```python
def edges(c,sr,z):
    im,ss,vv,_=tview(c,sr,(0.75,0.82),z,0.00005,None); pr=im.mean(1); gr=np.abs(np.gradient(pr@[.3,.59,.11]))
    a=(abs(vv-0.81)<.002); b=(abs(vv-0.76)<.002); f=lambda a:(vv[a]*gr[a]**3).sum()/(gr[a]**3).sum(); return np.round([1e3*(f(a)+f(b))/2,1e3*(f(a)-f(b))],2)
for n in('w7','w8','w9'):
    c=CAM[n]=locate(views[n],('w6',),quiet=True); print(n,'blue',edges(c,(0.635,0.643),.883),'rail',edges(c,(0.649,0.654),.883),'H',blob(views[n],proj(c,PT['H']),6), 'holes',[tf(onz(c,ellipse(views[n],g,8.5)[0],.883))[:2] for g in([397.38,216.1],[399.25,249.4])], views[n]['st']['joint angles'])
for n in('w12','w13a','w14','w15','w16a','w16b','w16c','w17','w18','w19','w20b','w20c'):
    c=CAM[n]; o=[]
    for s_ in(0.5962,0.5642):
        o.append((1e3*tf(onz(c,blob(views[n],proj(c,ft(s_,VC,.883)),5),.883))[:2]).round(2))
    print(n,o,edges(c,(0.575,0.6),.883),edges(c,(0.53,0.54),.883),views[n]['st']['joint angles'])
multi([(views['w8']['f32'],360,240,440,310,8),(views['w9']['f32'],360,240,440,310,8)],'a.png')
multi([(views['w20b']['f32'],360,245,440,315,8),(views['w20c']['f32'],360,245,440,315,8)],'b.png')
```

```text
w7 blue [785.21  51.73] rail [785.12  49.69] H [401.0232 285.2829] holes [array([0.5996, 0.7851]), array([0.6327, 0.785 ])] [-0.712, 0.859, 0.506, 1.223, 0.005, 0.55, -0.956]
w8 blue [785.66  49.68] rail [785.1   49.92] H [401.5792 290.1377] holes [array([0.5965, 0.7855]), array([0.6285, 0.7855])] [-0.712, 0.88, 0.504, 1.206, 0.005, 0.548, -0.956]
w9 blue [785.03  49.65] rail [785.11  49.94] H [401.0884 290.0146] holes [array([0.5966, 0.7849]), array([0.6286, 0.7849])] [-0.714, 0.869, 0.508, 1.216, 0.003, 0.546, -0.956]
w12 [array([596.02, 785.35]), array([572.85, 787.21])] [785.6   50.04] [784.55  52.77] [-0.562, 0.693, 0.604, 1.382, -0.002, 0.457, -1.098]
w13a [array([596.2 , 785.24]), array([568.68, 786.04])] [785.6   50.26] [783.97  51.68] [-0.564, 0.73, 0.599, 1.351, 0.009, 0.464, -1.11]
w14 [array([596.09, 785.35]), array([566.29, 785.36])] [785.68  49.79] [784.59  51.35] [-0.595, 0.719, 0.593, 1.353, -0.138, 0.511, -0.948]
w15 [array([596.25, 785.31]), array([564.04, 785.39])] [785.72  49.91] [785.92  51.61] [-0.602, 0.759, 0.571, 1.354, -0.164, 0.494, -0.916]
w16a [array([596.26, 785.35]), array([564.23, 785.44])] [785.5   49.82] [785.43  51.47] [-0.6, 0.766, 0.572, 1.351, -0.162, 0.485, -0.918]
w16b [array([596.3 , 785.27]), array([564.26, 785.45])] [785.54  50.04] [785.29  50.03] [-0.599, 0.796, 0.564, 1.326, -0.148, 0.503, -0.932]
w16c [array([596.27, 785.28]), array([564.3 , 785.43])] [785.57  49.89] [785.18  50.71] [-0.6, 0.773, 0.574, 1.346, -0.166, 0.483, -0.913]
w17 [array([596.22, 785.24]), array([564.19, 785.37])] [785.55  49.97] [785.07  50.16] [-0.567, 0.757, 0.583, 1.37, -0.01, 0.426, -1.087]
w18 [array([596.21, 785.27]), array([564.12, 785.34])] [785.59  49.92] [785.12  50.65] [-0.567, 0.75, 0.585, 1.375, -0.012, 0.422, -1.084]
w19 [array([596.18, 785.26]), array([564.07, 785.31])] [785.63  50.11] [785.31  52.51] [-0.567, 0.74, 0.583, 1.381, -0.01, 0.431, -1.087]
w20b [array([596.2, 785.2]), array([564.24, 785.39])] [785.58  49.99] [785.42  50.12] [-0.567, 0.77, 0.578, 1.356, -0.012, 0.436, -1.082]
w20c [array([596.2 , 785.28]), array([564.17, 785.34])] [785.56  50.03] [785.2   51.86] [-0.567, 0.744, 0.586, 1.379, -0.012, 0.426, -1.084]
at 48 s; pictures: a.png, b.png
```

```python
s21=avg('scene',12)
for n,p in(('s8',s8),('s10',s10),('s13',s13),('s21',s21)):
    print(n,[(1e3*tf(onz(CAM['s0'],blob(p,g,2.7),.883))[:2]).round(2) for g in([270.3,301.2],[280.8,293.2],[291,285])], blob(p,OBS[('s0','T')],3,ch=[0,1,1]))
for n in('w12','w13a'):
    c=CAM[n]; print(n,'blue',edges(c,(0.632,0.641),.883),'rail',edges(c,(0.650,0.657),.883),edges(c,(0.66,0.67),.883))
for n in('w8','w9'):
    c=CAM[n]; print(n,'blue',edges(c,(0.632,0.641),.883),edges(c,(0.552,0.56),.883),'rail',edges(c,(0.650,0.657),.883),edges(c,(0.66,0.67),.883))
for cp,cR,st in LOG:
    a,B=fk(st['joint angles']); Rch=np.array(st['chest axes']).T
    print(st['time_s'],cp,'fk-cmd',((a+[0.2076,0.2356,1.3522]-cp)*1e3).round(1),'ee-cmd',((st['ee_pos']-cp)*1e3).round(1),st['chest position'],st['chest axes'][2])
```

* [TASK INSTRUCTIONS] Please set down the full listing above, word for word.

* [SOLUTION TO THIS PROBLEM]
```python
def edges(c,sr,z):
    im,ss,vv,_=tview(c,sr,(0.75,0.82),z,0.00005,None); pr=im.mean(1); gr=np.abs(np.gradient(pr@[.3,.59,.11]))
    a=(abs(vv-0.81)<.002); b=(abs(vv-0.76)<.002); f=lambda a:(vv[a]*gr[a]**3).sum()/(gr[a]**3).sum(); return np.round([1e3*(f(a)+f(b))/2,1e3*(f(a)-f(b))],2)
for n in('w7','w8','w9'):
    c=CAM[n]=locate(views[n],('w6',),quiet=True); print(n,'blue',edges(c,(0.635,0.643),.883),'rail',edges(c,(0.649,0.654),.883),'H',blob(views[n],proj(c,PT['H']),6), 'holes',[tf(onz(c,ellipse(views[n],g,8.5)[0],.883))[:2] for g in([397.38,216.1],[399.25,249.4])], views[n]['st']['joint angles'])
for n in('w12','w13a','w14','w15','w16a','w16b','w16c','w17','w18','w19','w20b','w20c'):
    c=CAM[n]; o=[]
    for s_ in(0.5962,0.5642):
        o.append((1e3*tf(onz(c,blob(views[n],proj(c,ft(s_,VC,.883)),5),.883))[:2]).round(2))
    print(n,o,edges(c,(0.575,0.6),.883),edges(c,(0.53,0.54),.883),views[n]['st']['joint angles'])
multi([(views['w8']['f32'],360,240,440,310,8),(views['w9']['f32'],360,240,440,310,8)],'a.png')
multi([(views['w20b']['f32'],360,245,440,315,8),(views['w20c']['f32'],360,245,440,315,8)],'b.png')
```

```text
w7 blue [785.21  51.73] rail [785.12  49.69] H [401.0232 285.2829] holes [array([0.5996, 0.7851]), array([0.6327, 0.785 ])] [-0.712, 0.859, 0.506, 1.223, 0.005, 0.55, -0.956]
w8 blue [785.66  49.68] rail [785.1   49.92] H [401.5792 290.1377] holes [array([0.5965, 0.7855]), array([0.6285, 0.7855])] [-0.712, 0.88, 0.504, 1.206, 0.005, 0.548, -0.956]
w9 blue [785.03  49.65] rail [785.11  49.94] H [401.0884 290.0146] holes [array([0.5966, 0.7849]), array([0.6286, 0.7849])] [-0.714, 0.869, 0.508, 1.216, 0.003, 0.546, -0.956]
w12 [array([596.02, 785.35]), array([572.85, 787.21])] [785.6   50.04] [784.55  52.77] [-0.562, 0.693, 0.604, 1.382, -0.002, 0.457, -1.098]
w13a [array([596.2 , 785.24]), array([568.68, 786.04])] [785.6   50.26] [783.97  51.68] [-0.564, 0.73, 0.599, 1.351, 0.009, 0.464, -1.11]
w14 [array([596.09, 785.35]), array([566.29, 785.36])] [785.68  49.79] [784.59  51.35] [-0.595, 0.719, 0.593, 1.353, -0.138, 0.511, -0.948]
w15 [array([596.25, 785.31]), array([564.04, 785.39])] [785.72  49.91] [785.92  51.61] [-0.602, 0.759, 0.571, 1.354, -0.164, 0.494, -0.916]
w16a [array([596.26, 785.35]), array([564.23, 785.44])] [785.5   49.82] [785.43  51.47] [-0.6, 0.766, 0.572, 1.351, -0.162, 0.485, -0.918]
w16b [array([596.3 , 785.27]), array([564.26, 785.45])] [785.54  50.04] [785.29  50.03] [-0.599, 0.796, 0.564, 1.326, -0.148, 0.503, -0.932]
w16c [array([596.27, 785.28]), array([564.3 , 785.43])] [785.57  49.89] [785.18  50.71] [-0.6, 0.773, 0.574, 1.346, -0.166, 0.483, -0.913]
w17 [array([596.22, 785.24]), array([564.19, 785.37])] [785.55  49.97] [785.07  50.16] [-0.567, 0.757, 0.583, 1.37, -0.01, 0.426, -1.087]
w18 [array([596.21, 785.27]), array([564.12, 785.34])] [785.59  49.92] [785.12  50.65] [-0.567, 0.75, 0.585, 1.375, -0.012, 0.422, -1.084]
w19 [array([596.18, 785.26]), array([564.07, 785.31])] [785.63  50.11] [785.31  52.51] [-0.567, 0.74, 0.583, 1.381, -0.01, 0.431, -1.087]
w20b [array([596.2, 785.2]), array([564.24, 785.39])] [785.58  49.99] [785.42  50.12] [-0.567, 0.77, 0.578, 1.356, -0.012, 0.436, -1.082]
w20c [array([596.2 , 785.28]), array([564.17, 785.34])] [785.56  50.03] [785.2   51.86] [-0.567, 0.744, 0.586, 1.379, -0.012, 0.426, -1.084]
at 48 s; pictures: a.png, b.png
```

```python
s21=avg('scene',12)
for n,p in(('s8',s8),('s10',s10),('s13',s13),('s21',s21)):
    print(n,[(1e3*tf(onz(CAM['s0'],blob(p,g,2.7),.883))[:2]).round(2) for g in([270.3,301.2],[280.8,293.2],[291,285])], blob(p,OBS[('s0','T')],3,ch=[0,1,1]))
for n in('w12','w13a'):
    c=CAM[n]; print(n,'blue',edges(c,(0.632,0.641),.883),'rail',edges(c,(0.650,0.657),.883),edges(c,(0.66,0.67),.883))
for n in('w8','w9'):
    c=CAM[n]; print(n,'blue',edges(c,(0.632,0.641),.883),edges(c,(0.552,0.56),.883),'rail',edges(c,(0.650,0.657),.883),edges(c,(0.66,0.67),.883))
for cp,cR,st in LOG:
    a,B=fk(st['joint angles']); Rch=np.array(st['chest axes']).T
    print(st['time_s'],cp,'fk-cmd',((a+[0.2076,0.2356,1.3522]-cp)*1e3).round(1),'ee-cmd',((st['ee_pos']-cp)*1e3).round(1),st['chest position'],st['chest axes'][2])
```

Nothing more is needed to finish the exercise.